Go for growth: Croydon, the Whitgift Centre and Westfield could discover some momentum for the long-delayed redevelopment in the Labour government’s fresh approach
Does the growth-driven agenda of Keir Starmer and Rachel Reeves’s Labour government offer any change of fortune for Croydon? ANDREW FISHER, pictured right, weighs up the possibilities
It should have been all so different: “Croydon’s future secured with agreement to redevelop town centre” the press release from Mayor of London Boris Johnson’s office declared in 2013.
The then Conservative-led Croydon Council, including cabinet member Jason Perry, and the then Conservative MP for Croydon Central, Gavin Barwell, all claimed their share of credit, too, but the shopping centre originally scheduled to have opened in 2017 has never materialised, while developers Westfield have long seemed to be looking to exit from their commitments.
Some of us were sceptical from the off. The growth in online retailing had already been eating into high street businesses for a decade or more by the time that the redevelopment of Croydon’s Whitgift and Central shopping centres was proposed in 2013. Some badly conceived plans also made it a dubious proposition even then.
Nearly 12 years on, and Croydon’s town centre has definitely been transformed, but no one would argue for the better.
After two rounds of planning applications, public inquiries and CPOs, the proposed £1.4billion Hammerson and Westfield scheme is dead and buried. But last year Westfield said they would reveal a new “masterplan” for Croydon, though not until 2025, and that it might take until 2038 to deliver. What’s a 21-year delay between friends?.
But could the change of government, with its urgent emphasis on growth, make a difference in breathing new life into Croydon town centre – accelerating or even improving those plans?

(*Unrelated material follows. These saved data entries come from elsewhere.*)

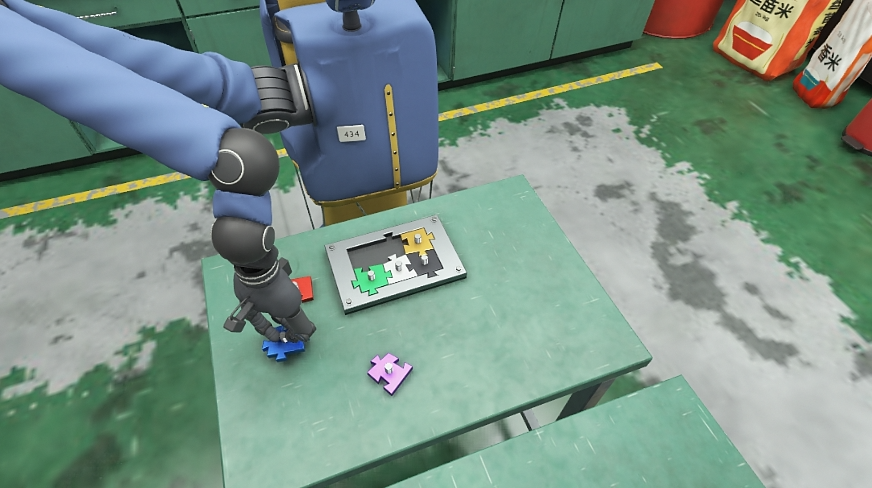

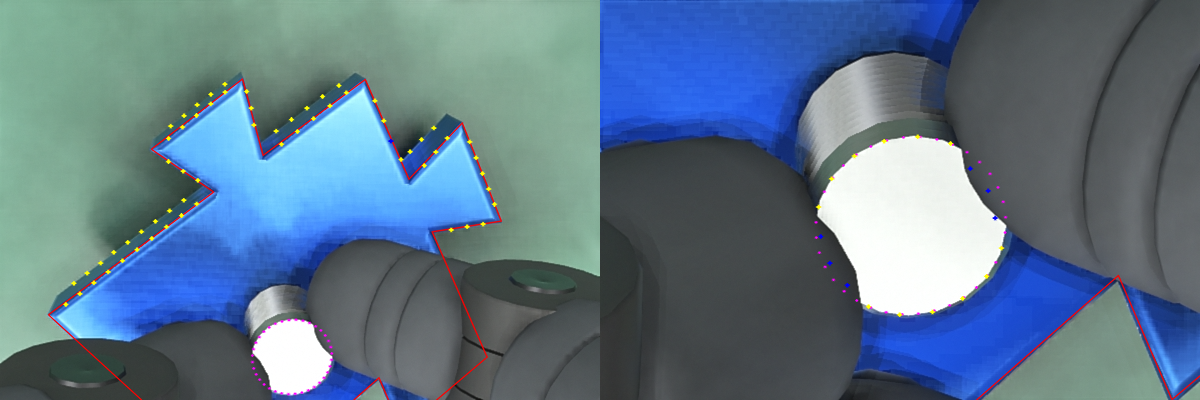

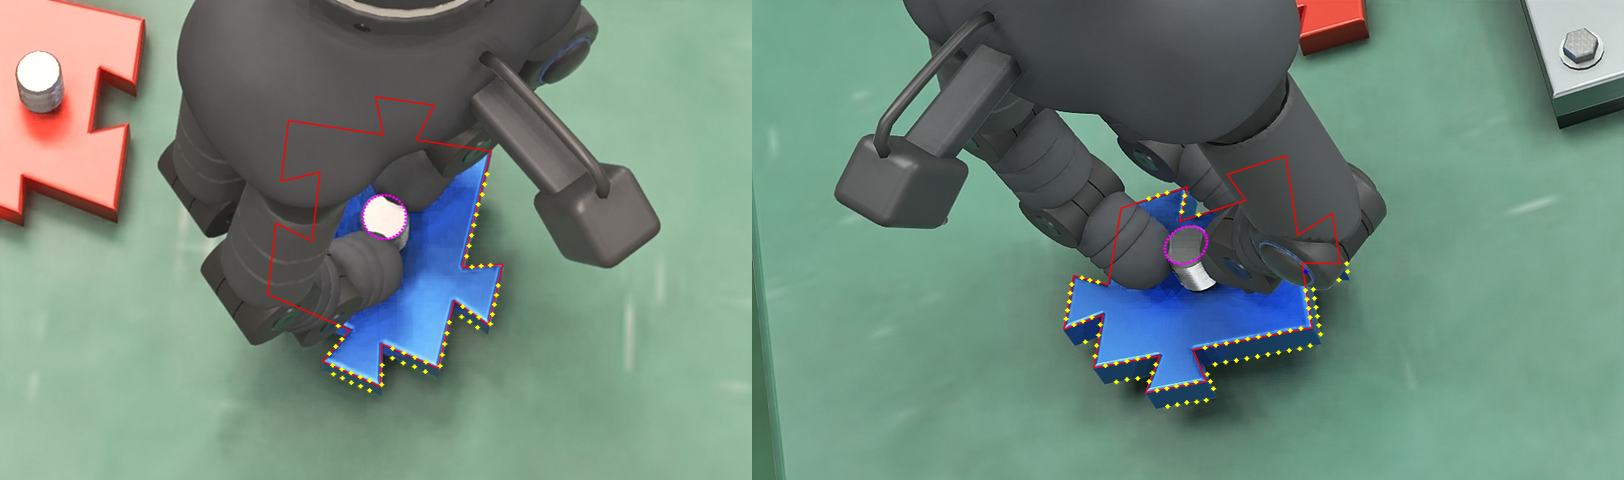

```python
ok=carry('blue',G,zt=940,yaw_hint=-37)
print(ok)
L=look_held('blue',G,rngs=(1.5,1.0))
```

Here’s five ways in which it could.
Business rate reform

Shop plan: Rachel Reeves, the Chancellor, wants to adjust business tax
Before the General Election, the Labour Party’s manifesto promised that they “will replace the business rates system, so we can raise the same revenue but in a fairer way. This new system will level the playing field between the high street and online giants”.
So more Amazon warehouses will pay more tax and high street shops will pay less.

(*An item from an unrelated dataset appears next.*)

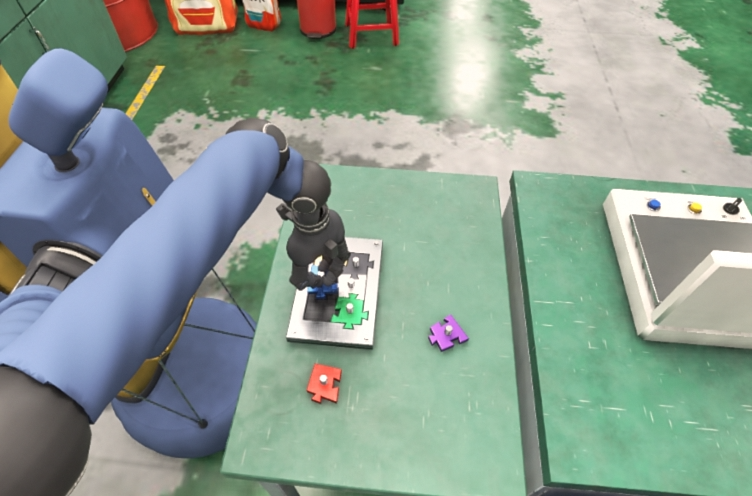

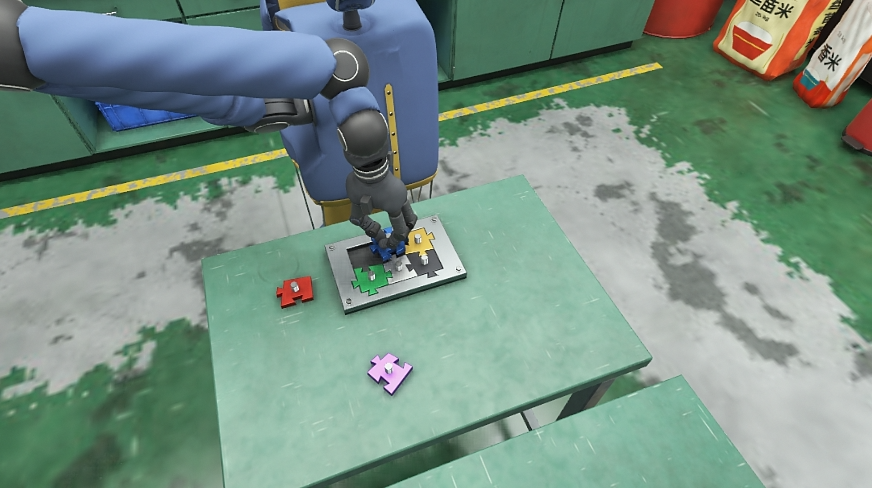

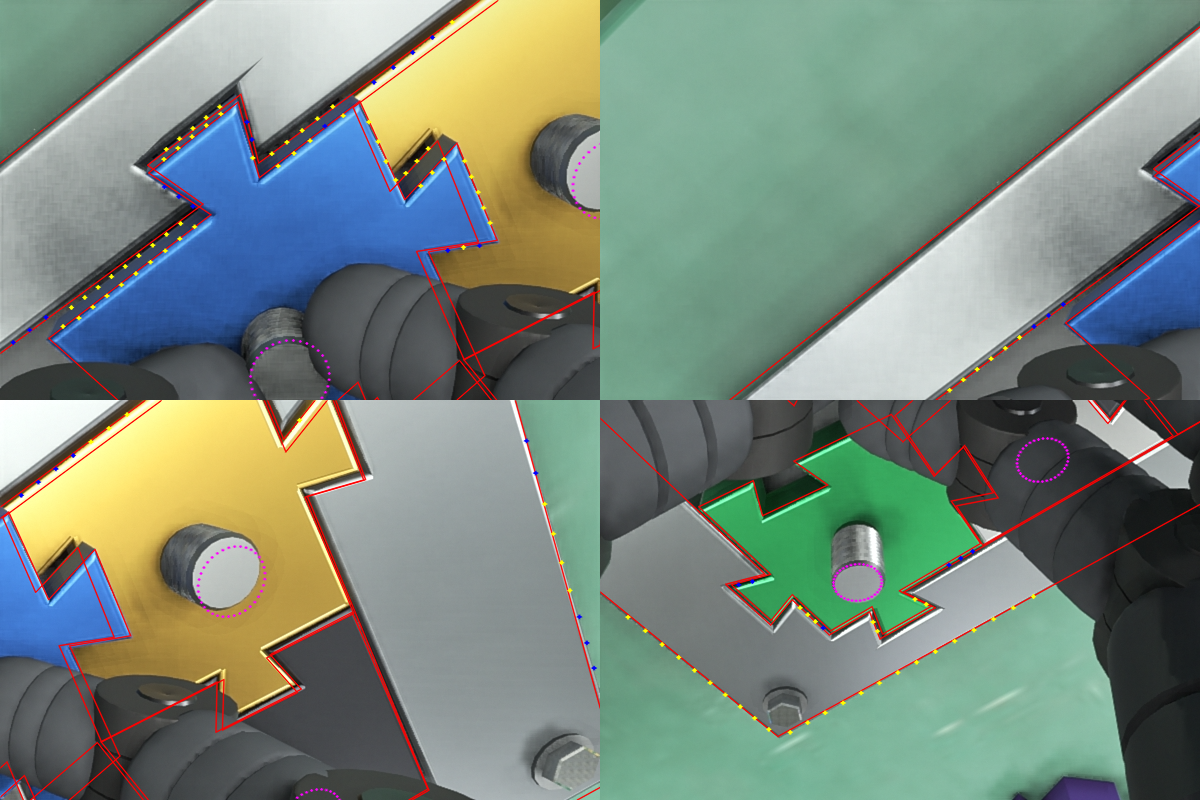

Reducing the cost of doing business on the high street might save some and might also incentivise others to invest in places like Croydon – heaven knows there’s a lot of scope for that with all the empty retail units in the town centre…
It’s likely that Labour will want to move swiftly on this, with an announcement in the autumn budget, if not before. That could help attract more retail back to the town centre, but also shift the balance of Westfield’s updated proposals
Planning regulations
The new Labour government’s No1 mission is to achieve the highest sustained growth among major western economies. Last year, the UK lumbered in in sixth place out of the G7, and after a decade-and-a-half of anaemic growth, Labour is keen to kickstart economic expansion.

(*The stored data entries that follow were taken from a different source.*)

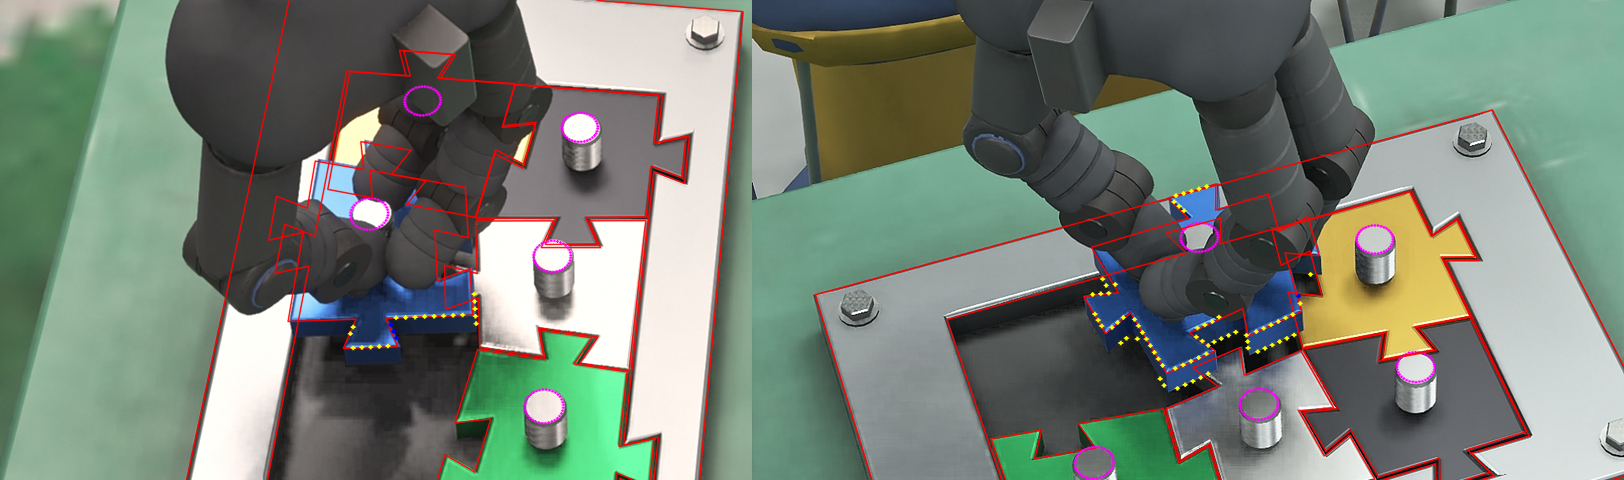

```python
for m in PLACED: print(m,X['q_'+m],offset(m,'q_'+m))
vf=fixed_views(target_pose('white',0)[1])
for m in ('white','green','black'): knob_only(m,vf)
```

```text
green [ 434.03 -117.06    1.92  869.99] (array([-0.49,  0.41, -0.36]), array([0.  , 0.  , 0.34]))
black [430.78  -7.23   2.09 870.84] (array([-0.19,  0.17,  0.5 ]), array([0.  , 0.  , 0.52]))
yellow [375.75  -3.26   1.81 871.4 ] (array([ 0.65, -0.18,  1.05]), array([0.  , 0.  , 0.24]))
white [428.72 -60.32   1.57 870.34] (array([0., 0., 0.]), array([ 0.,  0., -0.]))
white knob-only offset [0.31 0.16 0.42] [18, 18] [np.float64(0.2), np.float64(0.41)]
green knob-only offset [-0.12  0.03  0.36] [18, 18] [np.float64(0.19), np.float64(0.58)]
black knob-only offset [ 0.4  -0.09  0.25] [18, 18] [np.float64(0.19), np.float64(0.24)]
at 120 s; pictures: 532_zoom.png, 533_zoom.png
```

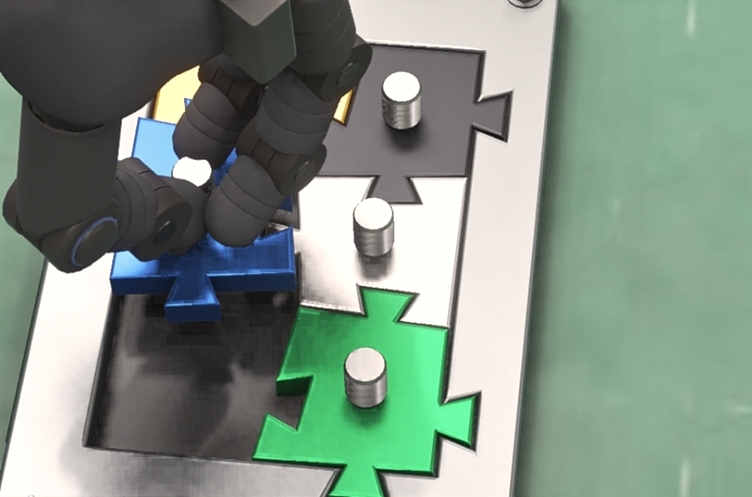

Its main remedy for that is planning reform – whether that’s for energy infrastructure (the Cameron-era ban on onshore wind is already gone) or housing, but presumably also major projects like town centre regeneration.
Westfield’s last set of plans for Croydon included nearly 1,000 new homes, and they have been busy moving into the residential sector increasingly with their other London shopping centres, at Stratford and Shepherds Bush.
Housing targets

All change: a decade ago, most of this was going to be redeveloped into mainly retail. Residential development is likely to figure in any new plan
Labour has said it will restore the housing targets which compelled councils to set local targets and to identify sites for extra housing. To help with this, Labour has promised to fund 300 extra planning officers across English councils.
The Conservative government, elected in 2019, promised to build 300,000 homes a year. It never got close in any single year. Labour made the same pledge this year. Let’s see if they can deliver.
The key thing will be delivering genuinely affordable homes and council homes. England has more families living in temporary accommodation that ever before, but Labour has announced no target for council housebuilding.
New colleges
Labour has promised to “transform Further Education colleges into specialist Technical Excellence Colleges” to “work with businesses, trade unions, and local government to provide young people with better job opportunities and the highly trained workforce that local economies need”.
It has also promised to come forward with a “post-16 skills strategy”.
This potentially could be good news for Croydon College and the town centre campus of London South Bank University. Should extra money be delivered for further and higher education, the number of empty units on Wellesley Road and in the town centre make expansion of institutions in Croydon viable – bringing more people into the town centre.
Civil service jobs

Home Office’s office: 2 Ruskin Square will accommodate 5,000 civil servants once ready for use later this year
The last Labour government moved civil service jobs out of central London to Croydon, and it’s quite conceivable that more could follow. The Ruskin Square development next to East Croydon Station is already home to a large HMRC office, and in a month’s or so’s time, the Home Office is to relocate 5,000 staff from four older office blocks in central Croydon into a new building nearby.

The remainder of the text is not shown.